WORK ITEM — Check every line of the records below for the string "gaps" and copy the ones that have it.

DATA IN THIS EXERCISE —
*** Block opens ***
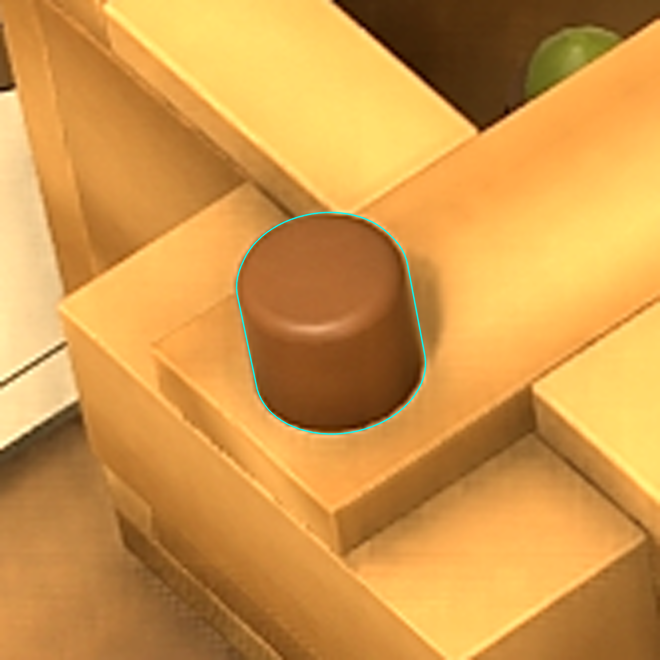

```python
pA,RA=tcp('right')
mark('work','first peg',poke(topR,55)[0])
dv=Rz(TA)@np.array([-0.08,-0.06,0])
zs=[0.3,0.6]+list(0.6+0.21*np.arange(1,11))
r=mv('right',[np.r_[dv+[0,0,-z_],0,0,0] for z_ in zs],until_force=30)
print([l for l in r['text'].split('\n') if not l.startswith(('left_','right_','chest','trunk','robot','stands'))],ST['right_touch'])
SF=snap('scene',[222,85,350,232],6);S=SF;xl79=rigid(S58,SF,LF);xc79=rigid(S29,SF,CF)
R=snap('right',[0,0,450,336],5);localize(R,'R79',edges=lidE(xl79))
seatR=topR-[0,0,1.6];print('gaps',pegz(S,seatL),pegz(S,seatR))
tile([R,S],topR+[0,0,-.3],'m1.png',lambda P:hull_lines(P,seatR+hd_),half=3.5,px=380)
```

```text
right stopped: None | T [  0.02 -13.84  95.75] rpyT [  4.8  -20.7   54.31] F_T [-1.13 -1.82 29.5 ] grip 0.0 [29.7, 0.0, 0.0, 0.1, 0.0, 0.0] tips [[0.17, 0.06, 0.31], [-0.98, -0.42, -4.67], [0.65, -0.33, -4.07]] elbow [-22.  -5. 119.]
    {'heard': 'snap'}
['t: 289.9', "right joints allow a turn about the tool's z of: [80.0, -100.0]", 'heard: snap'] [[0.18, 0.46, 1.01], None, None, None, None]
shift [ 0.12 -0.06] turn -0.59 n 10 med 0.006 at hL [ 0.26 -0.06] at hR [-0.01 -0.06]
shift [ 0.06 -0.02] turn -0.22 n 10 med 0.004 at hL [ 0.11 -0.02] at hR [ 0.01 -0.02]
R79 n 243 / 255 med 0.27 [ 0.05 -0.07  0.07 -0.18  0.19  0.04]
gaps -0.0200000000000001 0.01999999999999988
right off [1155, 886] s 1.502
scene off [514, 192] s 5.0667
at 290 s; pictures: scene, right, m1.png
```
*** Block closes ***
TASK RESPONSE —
seatR=topR-[0,0,1.6];print('gaps',pegz(S,seatL),pegz(S,seatR))
gaps -0.0200000000000001 0.01999999999999988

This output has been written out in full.